Prove that the real root of $x^3 + x + 1$ is irrational Using wolframalpha.com we get that the real root of this polynomial is $-0.68233$
The only way that I have found how to prove it is using the Rational Root theorem.
Using that theorem the possible rationals roots are 1 and -1, but none of them work.
Then the real root has to be irrational. 
My questions are:


*

*Is there other way to prove it without using the Rational Root Theorem?

*Is my proof written well?
 A: Here is an easy proof. Suppose it has a rational root say $a/b$ and $\gcd (a,b)=1$. Then putting $x=a/b$, we obtain $$a^3+ab^2+b^3=0.$$ Note that $|a|>1$ or $|b|>1$, since $\pm 1$ are not roots. Let $p$ be a prime such that $p\mid a$ (assume $|a|>1)$. Then $p\mid a^3$ and $p\mid ab^2$ and hence $p\mid a^3+ab^2$. Now, from above equation we have $b^3=-(a^3+ab^2)$. Therefore $p\mid b^3,$ i.e. $p\mid b$. That is $p\mid \gcd (a,b)$, which is a contradiction.
A: If it were rational it would be $m/n$, where $m$ and $n$ are integers.  Then we would have
$$
\left(\frac m n \right)^3 + \frac m n + 1 =0.
$$
From that we get
$$
m^3 + mn^2 + n^3 = 0.
$$
If the fraction $m/n$ is in lowest terms, then $m$ and $n$ have no prime factors in common.  But
$$
n^3 = -m(m^2+n^2) = (-m\cdot\text{something})
$$
so $n^3$ is divisible by the prime factors of $m$.  That can happen only if $m$ has no prime factors, i.e. $m=\pm1$.  In the same way, we have
$$
m^3 = - n^2(m+n) = (-n^2\cdot\text{something}),
$$
and so $n=\pm1$.  But $1$ and $-1$ are not roots of the equation.
A: First Question
For another approach without using the Rational Root Theorem is to solve the cubic.
The roots of a cubic equation of the form $x^3+px+q=0$ are given by,
$\sqrt[3]{-\dfrac{q}{2}+\sqrt{\dfrac{q^2}{4}+\dfrac{p^3}{27}}}+\sqrt[3]{-\dfrac{q}{2}-\sqrt{\dfrac{q^2}{4}+\dfrac{p^3}{27}}}\tag{1}$$ \omega\left(\sqrt[3]{-\dfrac{q}{2}+\sqrt{\dfrac{q^2}{4}+\dfrac{p^3}{27}}}\right)+\omega^2\left(\sqrt[3]{-\dfrac{q}{2}-\sqrt{\dfrac{q^2}{4}+\dfrac{p^3}{27}}}\right)\tag{2}$$\omega^2\left(\sqrt[3]{-\dfrac{q}{2}+\sqrt{\dfrac{q^2}{4}+\dfrac{p^3}{27}}}\right)+\omega\left(\sqrt[3]{-\dfrac{q}{2}-\sqrt{\dfrac{q^2}{4}+\dfrac{p^3}{27}}}\right)\tag{3}$
What's left is solving the cubic $x^3+x+1=0$ using the above formulas and finding which among them is real and whether it is rational or irrational. I leave that to you.
Second Question
What you have described as your proof is really not a proof. It can be said to be a sketch of the proof. For example, you said that,

...Using that theorem the possible rationals roots are $1$ and $-1$, but none of them work.

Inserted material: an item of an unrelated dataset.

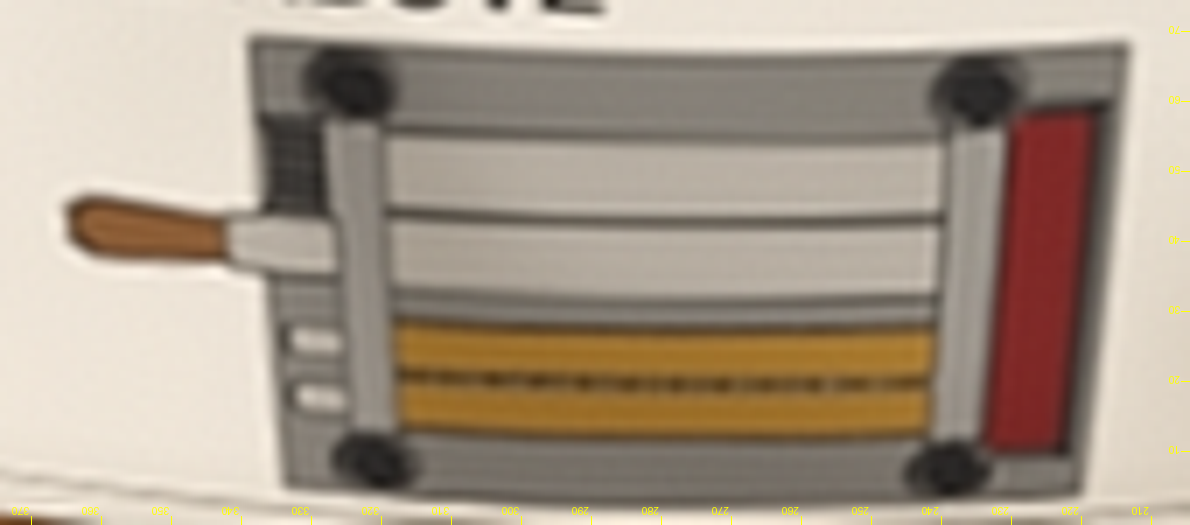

It isn't illogical to ask,

How exactly does the theorem lets you conclude that the only possible rational roots are $1$ and $-1$?

To answer this you have to prove your conclusion. To be precise, what your argument lacks is elaboration. Otherwise, your argument is fine.
In short, when you are writing proofs, imagine that you are writing it for someone who wants to have a clear picture of your argument from your proof. Your job will be to make it as clear and as rigorous as possible.
For example, you may have written the proof as follows,

A real root always  exists since the degree of the equation is odd.
The only way that I have found how to prove it is using the Rational Root theorem. Which tells us that...(insert a brief statement of the Rational Root Theorem here).
Using this theorem the possible rationals roots are $1$ and $-1$, but none of them work. Since $f(x)=x^3+x+1\implies f(1)=3\ne 0$ and $f(-1)=1\ne 0$.
Hence the real root has to be irrational.